Voici le code utilisé :


import requests
processed_data = []

def snaplogic_init():
     return None

def snaplogic_process(input_doc):
     global processed_data
     processed_data.append(input_doc)
     return None

def snaplogic_final():
     ODOO_URL = "url_odoo"
     DB_NAME = "db_name"
     USERNAME = "adm"
     PASSWORD = "mpd"
     session = requests.Session()
     auth_payload = {
       "jsonrpc": "2.0",
       "params": {
          "db": DB_NAME,
          "login": USERNAME,
          "password": PASSWORD
       }
     }

     auth_response = session.post(f"{ODOO_URL}/web/session/authenticate", json=auth_payload)
     response_json = auth_response.json()

     if auth_response.status_code == 200 and "result" in response_json:
       session_cookie = session.cookies.get_dict()

       response = session.post(f"{ODOO_URL}", json=processed_data)

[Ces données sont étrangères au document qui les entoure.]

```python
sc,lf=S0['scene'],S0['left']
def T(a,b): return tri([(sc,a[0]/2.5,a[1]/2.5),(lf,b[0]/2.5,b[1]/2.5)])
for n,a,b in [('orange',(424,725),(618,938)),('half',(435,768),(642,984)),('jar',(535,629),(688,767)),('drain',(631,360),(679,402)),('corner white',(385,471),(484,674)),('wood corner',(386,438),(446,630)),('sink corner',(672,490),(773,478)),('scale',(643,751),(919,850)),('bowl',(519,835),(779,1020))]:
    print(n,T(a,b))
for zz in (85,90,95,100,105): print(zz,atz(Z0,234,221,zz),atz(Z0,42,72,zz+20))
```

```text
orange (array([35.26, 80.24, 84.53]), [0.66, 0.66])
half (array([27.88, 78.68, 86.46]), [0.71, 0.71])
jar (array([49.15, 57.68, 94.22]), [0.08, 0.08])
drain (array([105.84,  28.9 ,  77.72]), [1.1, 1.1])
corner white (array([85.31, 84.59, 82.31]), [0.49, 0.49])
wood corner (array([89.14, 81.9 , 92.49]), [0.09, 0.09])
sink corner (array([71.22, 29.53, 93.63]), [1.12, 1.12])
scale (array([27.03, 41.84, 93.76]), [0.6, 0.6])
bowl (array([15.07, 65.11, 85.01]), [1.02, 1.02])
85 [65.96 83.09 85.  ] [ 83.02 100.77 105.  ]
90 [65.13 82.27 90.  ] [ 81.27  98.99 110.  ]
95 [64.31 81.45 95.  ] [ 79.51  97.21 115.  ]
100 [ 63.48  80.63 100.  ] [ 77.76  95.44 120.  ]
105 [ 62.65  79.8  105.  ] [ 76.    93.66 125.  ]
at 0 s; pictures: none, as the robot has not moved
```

     return response.json()

Données en cache : un piège lors de la prévisualisation

Un piège fréquent lors du développement est le cache des prévisualisations. En effet, en mode « preview », SnapLogic garde souvent en mémoire les anciens résultats, surtout si on ne relance pas l’exécution complète. On peut alors voir des données obsolètes, ce qui complique le debug. Pour éviter cela, il faut vider le cache (un raccourci peu intuitif : Ctrl + bouton validation) ou lancer une exécution complète.

Déboguer dans SnapLogic : entre Snap rouge et montagnes de logs

Le débogage peut vite devenir complexe avec des pipelines nombreux et riches en traitements parallèles ou scripts. L’interface signale les Snaps en erreur, ce qui aide à localiser le problème, mais il faut souvent consulter les logs pour comprendre l’origine. Avec de gros volumes, isoler un cas précis est difficile et relancer tout le pipeline ralentit le processus. Pour être efficace, mieux vaut segmenter les pipelines en sous-parties simples et exploiter au maximum les outils de la plateforme.

L’intelligence artificielle, alliée précieuse… avec prudence

J’ai souvent fait appel à l’IA pour débloquer des situations ou obtenir des pistes sur SnapLogic. Elle est utile pour générer des exemples ou comprendre certains concepts. Toutefois, j’ai vite constaté ses limites, surtout dans un écosystème avec peu de communauté active. Les réponses restent parfois trop générales ou inexactes. Certains Snaps suggérés n’existent pas ou ne sont pas compatibles selon la version. J’ai donc appris à toujours recouper, tester, et adapter les propositions. L’IA reste un bon point de départ, mais rien ne remplace l’expérimentation et une connaissance fine de la plateforme.

Conclusion

SnapLogic facilite l’intégration entre systèmes grâce à une interface visuelle et des connecteurs prêts à l’emploi.
Accessible, oui — mais attention à ses subtilités.

Même sans composants parallèles, l’ordre d’exécution n’est pas toujours garanti. Par exemple, insérer des données puis les relire immédiatement peut provoquer des erreurs si l’insertion n’est pas encore terminée. Ce comportement surprend souvent, même dans un pipeline linéaire.

Les scripts (comme en Python) apportent souplesse et contrôle, mais demandent une vraie maîtrise. L’IA peut aider, mais ses suggestions doivent toujours être testées et validées.

Les bonnes pratiques classiques restent utiles, mais SnapLogic a ses propres règles. Le comprendre, c’est éviter les pièges et tirer le meilleur de sa flexibilité.